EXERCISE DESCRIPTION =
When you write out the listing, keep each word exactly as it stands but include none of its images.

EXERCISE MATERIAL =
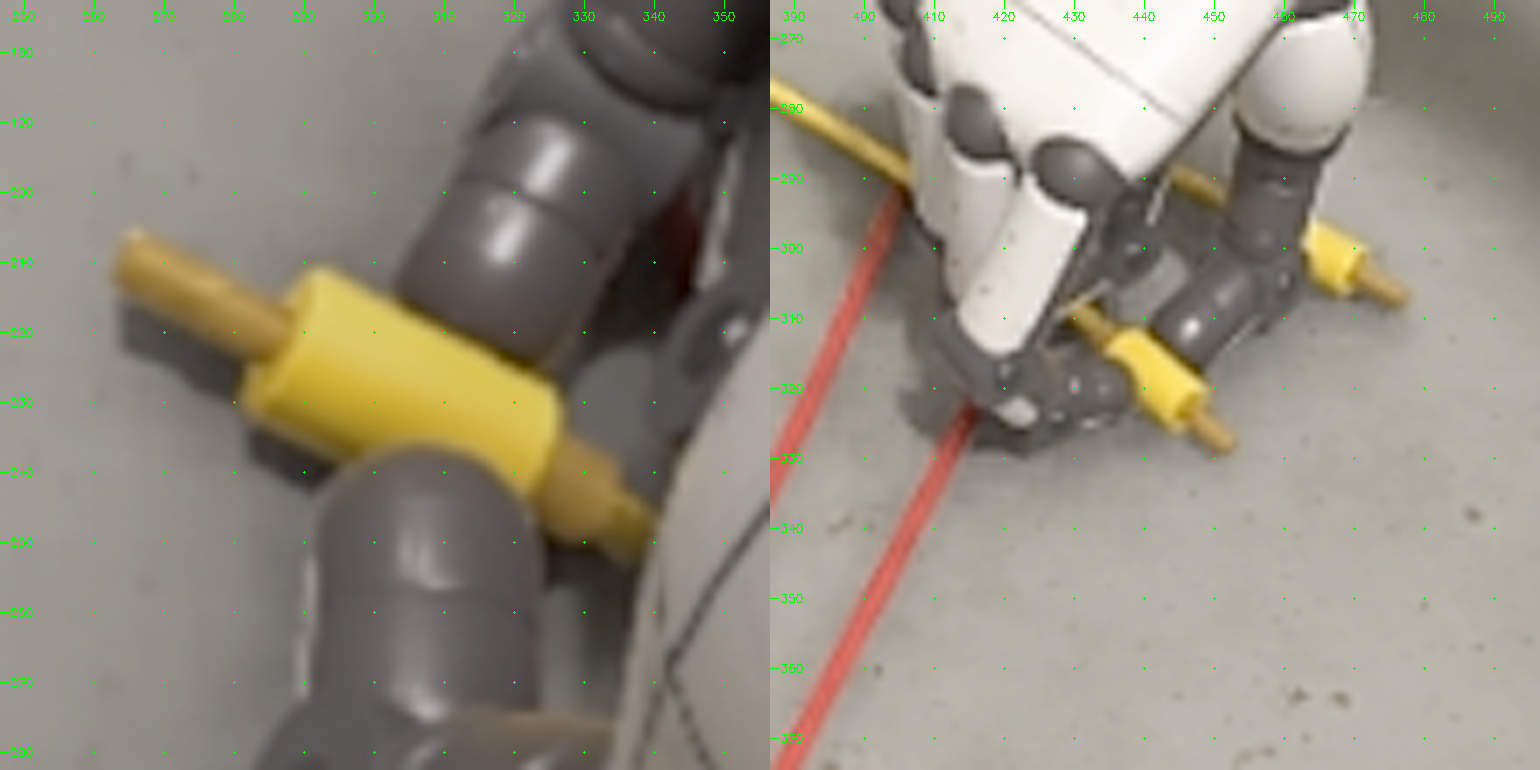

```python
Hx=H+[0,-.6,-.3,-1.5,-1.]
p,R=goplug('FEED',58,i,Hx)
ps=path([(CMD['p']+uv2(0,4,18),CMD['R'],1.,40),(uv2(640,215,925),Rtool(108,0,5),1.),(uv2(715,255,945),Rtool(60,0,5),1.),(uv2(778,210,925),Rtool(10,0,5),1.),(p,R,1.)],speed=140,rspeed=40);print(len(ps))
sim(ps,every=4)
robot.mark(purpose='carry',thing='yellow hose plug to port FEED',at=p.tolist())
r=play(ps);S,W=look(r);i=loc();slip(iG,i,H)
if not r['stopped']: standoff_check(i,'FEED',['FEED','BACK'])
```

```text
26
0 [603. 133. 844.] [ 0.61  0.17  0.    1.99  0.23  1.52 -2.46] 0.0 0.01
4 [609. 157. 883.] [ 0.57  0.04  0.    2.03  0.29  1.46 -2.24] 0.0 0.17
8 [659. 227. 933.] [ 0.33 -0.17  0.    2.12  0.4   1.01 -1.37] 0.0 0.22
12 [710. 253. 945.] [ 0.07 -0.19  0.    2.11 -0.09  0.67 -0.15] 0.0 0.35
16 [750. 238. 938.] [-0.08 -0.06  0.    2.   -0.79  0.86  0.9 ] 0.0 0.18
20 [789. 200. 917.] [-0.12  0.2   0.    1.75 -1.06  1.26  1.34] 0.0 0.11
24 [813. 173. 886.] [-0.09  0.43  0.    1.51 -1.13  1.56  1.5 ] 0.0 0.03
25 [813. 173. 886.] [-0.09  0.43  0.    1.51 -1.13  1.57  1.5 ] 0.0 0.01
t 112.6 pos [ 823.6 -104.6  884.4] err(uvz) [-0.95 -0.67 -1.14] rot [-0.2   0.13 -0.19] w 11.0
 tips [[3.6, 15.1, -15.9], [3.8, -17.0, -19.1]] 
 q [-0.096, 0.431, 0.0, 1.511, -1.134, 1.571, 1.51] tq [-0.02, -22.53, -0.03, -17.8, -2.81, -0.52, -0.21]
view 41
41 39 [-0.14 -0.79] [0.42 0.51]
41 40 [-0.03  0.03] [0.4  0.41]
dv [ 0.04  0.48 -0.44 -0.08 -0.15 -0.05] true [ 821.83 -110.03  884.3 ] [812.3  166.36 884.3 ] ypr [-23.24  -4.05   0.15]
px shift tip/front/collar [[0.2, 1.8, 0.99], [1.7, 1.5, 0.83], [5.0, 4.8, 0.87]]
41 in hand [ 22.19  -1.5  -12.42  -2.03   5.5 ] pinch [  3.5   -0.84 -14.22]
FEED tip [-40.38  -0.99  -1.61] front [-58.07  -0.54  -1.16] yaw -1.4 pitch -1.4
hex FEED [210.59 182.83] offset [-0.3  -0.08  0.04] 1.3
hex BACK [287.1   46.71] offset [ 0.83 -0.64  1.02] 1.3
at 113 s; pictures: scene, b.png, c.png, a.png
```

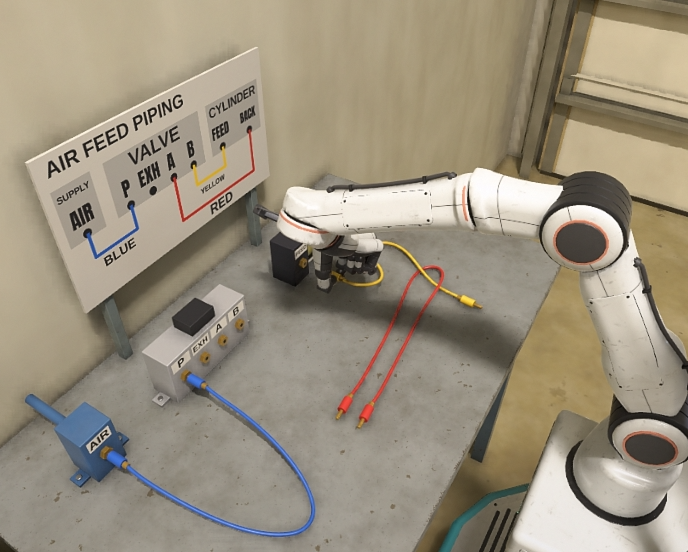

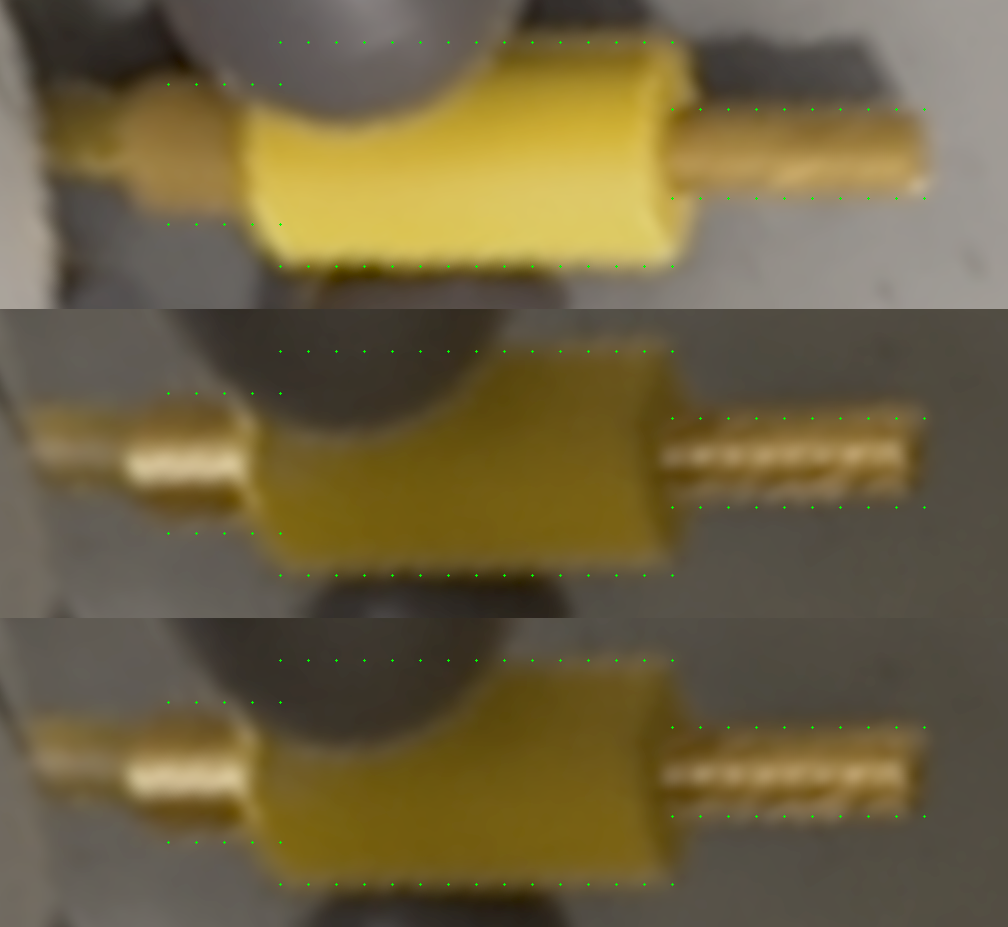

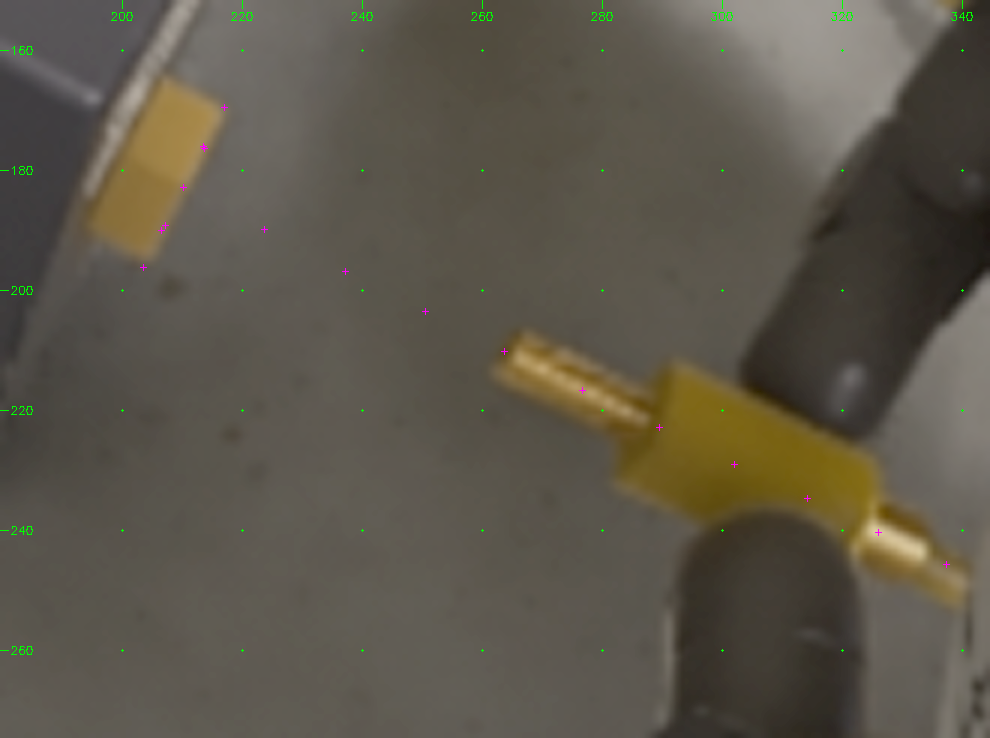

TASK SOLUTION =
```python
Hx=H+[0,-.6,-.3,-1.5,-1.]
p,R=goplug('FEED',58,i,Hx)
ps=path([(CMD['p']+uv2(0,4,18),CMD['R'],1.,40),(uv2(640,215,925),Rtool(108,0,5),1.),(uv2(715,255,945),Rtool(60,0,5),1.),(uv2(778,210,925),Rtool(10,0,5),1.),(p,R,1.)],speed=140,rspeed=40);print(len(ps))
sim(ps,every=4)
robot.mark(purpose='carry',thing='yellow hose plug to port FEED',at=p.tolist())
r=play(ps);S,W=look(r);i=loc();slip(iG,i,H)
if not r['stopped']: standoff_check(i,'FEED',['FEED','BACK'])
```

```text
26
0 [603. 133. 844.] [ 0.61  0.17  0.    1.99  0.23  1.52 -2.46] 0.0 0.01
4 [609. 157. 883.] [ 0.57  0.04  0.    2.03  0.29  1.46 -2.24] 0.0 0.17
8 [659. 227. 933.] [ 0.33 -0.17  0.    2.12  0.4   1.01 -1.37] 0.0 0.22
12 [710. 253. 945.] [ 0.07 -0.19  0.    2.11 -0.09  0.67 -0.15] 0.0 0.35
16 [750. 238. 938.] [-0.08 -0.06  0.    2.   -0.79  0.86  0.9 ] 0.0 0.18
20 [789. 200. 917.] [-0.12  0.2   0.    1.75 -1.06  1.26  1.34] 0.0 0.11
24 [813. 173. 886.] [-0.09  0.43  0.    1.51 -1.13  1.56  1.5 ] 0.0 0.03
25 [813. 173. 886.] [-0.09  0.43  0.    1.51 -1.13  1.57  1.5 ] 0.0 0.01
t 112.6 pos [ 823.6 -104.6  884.4] err(uvz) [-0.95 -0.67 -1.14] rot [-0.2   0.13 -0.19] w 11.0
 tips [[3.6, 15.1, -15.9], [3.8, -17.0, -19.1]] 
 q [-0.096, 0.431, 0.0, 1.511, -1.134, 1.571, 1.51] tq [-0.02, -22.53, -0.03, -17.8, -2.81, -0.52, -0.21]
view 41
41 39 [-0.14 -0.79] [0.42 0.51]
41 40 [-0.03  0.03] [0.4  0.41]
dv [ 0.04  0.48 -0.44 -0.08 -0.15 -0.05] true [ 821.83 -110.03  884.3 ] [812.3  166.36 884.3 ] ypr [-23.24  -4.05   0.15]
px shift tip/front/collar [[0.2, 1.8, 0.99], [1.7, 1.5, 0.83], [5.0, 4.8, 0.87]]
41 in hand [ 22.19  -1.5  -12.42  -2.03   5.5 ] pinch [  3.5   -0.84 -14.22]
FEED tip [-40.38  -0.99  -1.61] front [-58.07  -0.54  -1.16] yaw -1.4 pitch -1.4
hex FEED [210.59 182.83] offset [-0.3  -0.08  0.04] 1.3
hex BACK [287.1   46.71] offset [ 0.83 -0.64  1.02] 1.3
at 113 s; pictures: scene, b.png, c.png, a.png
```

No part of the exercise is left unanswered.